Over the last couple months the beavers in my neighborhood have been as busy as . . . well . . . beavers. Darkened pointed tree stumps and partially healed basal areas stripped of bark are testament that these flat tailed rodents have been active in the area for a long time, but the recent burst of
activity between the upper and lower Collinsville, Connecticut dams on the Farmington River is beyond anything I’ve seen in nearly three decades of almost daily observation. Though I’ve often spotted the glossy furred creatures swimming at twilight, I’ve never caught them at more than hauling away a few light branches. The fresh piles of wood chips, sculpture gardens of bright conical stumps, and freshly gnawed limbs suggest I’ve been missing a good deal under cover of darkness.
Beavers are justifiably renowned for their construction prowess, creating canals and lodges as well as dams that can be hundreds of feet long and more than a house-story high. They are “engineers and builders unparalleled in the animal kingdom,” according to the Larousse Encyclopedia of Animal Life. But while they are well known as instinctual contractors they are also inadvertent artists, just like human engineers who design practical canals, buildings, and dams that are also beautiful.
More than beaver architecture, I’m captivated by the rarely noticed beauty of their wood harvesting. No two stumps are cut quite the same and trees that fall or get hung up in their neighbors are often found in interesting patterns. Trunks lying on the ground frequently get chewed in several places with varied shapes and at different depths, like horizontal totem poles. Partially fallen trees may be twisted into poses of remarkable ballet grace that belie their violent end. For those who look closely, the incisions of beaver teeth working on the grain of various woods can result in stumps and chips with intriguing patterns. The chiseled, shaved, and scalloped wood catches light and retains moisture in curious, ever changing ways as fresh wounds weather and darken. Best of all, seeing art rather than engineering in a beaver’s necessity to gnaw breaks a chain of stereotypes freeing me to see more deeply.
Beavers manipulate water levels with dams and canals enabling them to store food and navigate safely, thus sharing with people the uncommon ability to create their own habitat. An abandoned 300-foot-long, twenty-foot-high concrete dam built to generate electricity about a century ago has obviated the need for my local beavers to impound the river, though they’ve built a large lodge into the bank. Perhaps such unwitting assistance by humans is compensation for the extirpation of these animals from the state by the early 1840s. They were killed for their luxuriant fur which made particularly fine felt, especially for Connecticut’s once world famous hat industry.
Reintroduced about the time the concrete dam was built, thousands of beavers now occupy just about all the state’s available habitat. While they evidence environmental vigor and create ecologically significant wetlands, beavers are reviled in some quarters because they cut valuable ornamental trees, clog road culverts, flood septic systems and basements, and damage wells.

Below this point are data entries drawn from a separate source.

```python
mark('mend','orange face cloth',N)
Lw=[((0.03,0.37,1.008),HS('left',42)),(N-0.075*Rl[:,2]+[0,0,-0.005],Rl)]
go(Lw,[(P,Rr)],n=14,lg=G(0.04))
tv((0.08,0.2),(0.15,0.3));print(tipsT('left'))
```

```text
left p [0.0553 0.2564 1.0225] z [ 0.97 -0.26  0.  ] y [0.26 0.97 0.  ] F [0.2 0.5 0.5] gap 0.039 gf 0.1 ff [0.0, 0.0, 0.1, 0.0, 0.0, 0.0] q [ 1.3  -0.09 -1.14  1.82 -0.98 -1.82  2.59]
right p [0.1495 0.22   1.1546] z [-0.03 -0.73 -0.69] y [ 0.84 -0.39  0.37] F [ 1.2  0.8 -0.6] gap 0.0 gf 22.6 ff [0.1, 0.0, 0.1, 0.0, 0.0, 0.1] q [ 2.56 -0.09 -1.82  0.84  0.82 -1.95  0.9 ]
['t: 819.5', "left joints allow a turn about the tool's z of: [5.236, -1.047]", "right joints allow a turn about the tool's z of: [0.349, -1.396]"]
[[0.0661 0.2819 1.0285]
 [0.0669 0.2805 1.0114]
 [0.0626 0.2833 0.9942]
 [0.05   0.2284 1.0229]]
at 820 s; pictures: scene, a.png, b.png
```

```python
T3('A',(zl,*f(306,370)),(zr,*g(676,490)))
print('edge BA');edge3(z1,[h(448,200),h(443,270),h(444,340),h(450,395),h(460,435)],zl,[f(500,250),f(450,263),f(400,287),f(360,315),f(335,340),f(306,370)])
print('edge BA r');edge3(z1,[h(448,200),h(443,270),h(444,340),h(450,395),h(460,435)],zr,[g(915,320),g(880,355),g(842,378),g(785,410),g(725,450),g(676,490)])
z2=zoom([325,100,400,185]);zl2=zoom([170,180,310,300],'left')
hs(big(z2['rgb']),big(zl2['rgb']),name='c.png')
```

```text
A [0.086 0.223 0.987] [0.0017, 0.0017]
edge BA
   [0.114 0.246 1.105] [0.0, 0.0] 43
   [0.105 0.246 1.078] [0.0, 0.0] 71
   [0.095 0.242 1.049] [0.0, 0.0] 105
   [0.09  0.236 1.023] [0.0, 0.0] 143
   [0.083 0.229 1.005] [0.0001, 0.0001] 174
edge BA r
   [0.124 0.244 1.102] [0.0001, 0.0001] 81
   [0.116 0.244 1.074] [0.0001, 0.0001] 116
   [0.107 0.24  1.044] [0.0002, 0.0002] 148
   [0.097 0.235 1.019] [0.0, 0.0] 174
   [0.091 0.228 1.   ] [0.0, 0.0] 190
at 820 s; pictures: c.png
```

I can’t look at beaver cuttings without admiring their beauty any more than I can keep from thinking of how trappers and fur traders in search of these critters pioneered exploration of North America. I value beavers for the ponds and meadows they create but recognize their destructive power to flood and to damage cultivated plantings. If we think ecologically, it’s hard not to see multiple relationships and far ranging contexts in the simplest objects, like beaver chewed stumps, because the deeper we look, the more we find nature and culture inextricably entwined.
Those cone-top stumps are more than trees chewed by a rodent. That mounded lodge of peeled, tangled sticks and mud is not just an animal burrow. They connect humanity with animal life; history with economics, fashion, manufacturing and biology; legend and lore with science; the outdoors with the indoors. Under cover of night beavers continue gnawing at trees because they must. Their lives are little noticed. Changes happen beyond our will and reach. Beavers do their work and we try to make what sense of it we can, because we must.